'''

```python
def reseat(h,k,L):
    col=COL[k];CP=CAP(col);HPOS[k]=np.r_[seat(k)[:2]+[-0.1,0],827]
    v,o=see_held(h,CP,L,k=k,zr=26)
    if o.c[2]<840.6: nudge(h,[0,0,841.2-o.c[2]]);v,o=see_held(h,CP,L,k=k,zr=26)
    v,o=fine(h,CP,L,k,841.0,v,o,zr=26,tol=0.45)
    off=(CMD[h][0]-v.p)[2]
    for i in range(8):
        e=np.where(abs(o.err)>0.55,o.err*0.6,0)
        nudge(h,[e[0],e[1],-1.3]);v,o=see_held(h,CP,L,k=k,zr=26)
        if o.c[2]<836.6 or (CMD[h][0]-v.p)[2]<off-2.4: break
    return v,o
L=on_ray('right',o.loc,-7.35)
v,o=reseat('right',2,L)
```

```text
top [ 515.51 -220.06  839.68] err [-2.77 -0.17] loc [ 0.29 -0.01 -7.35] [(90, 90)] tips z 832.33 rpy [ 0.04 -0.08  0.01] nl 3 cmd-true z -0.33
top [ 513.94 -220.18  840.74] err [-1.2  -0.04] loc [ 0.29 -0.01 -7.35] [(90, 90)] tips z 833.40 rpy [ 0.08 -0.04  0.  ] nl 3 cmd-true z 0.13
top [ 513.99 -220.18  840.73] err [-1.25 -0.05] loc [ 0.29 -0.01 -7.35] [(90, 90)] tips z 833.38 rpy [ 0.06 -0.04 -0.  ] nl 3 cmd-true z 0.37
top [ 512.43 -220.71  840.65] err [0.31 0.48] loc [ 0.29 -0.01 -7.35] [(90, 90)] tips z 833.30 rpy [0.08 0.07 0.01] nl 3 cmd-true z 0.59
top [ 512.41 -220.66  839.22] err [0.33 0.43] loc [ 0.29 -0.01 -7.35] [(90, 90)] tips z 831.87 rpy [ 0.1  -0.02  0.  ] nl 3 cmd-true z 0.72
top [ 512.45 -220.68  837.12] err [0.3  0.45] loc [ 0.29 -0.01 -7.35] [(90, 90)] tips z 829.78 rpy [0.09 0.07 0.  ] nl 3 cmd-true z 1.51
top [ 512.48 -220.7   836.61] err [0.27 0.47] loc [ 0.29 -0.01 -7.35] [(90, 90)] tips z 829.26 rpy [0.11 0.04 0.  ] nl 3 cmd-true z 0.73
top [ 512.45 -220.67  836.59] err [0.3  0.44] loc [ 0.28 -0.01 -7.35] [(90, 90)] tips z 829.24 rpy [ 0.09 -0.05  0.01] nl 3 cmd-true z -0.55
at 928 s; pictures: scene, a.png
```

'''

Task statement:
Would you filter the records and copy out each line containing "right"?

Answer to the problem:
L=on_ray('right',o.loc,-7.35)
v,o=reseat('right',2,L)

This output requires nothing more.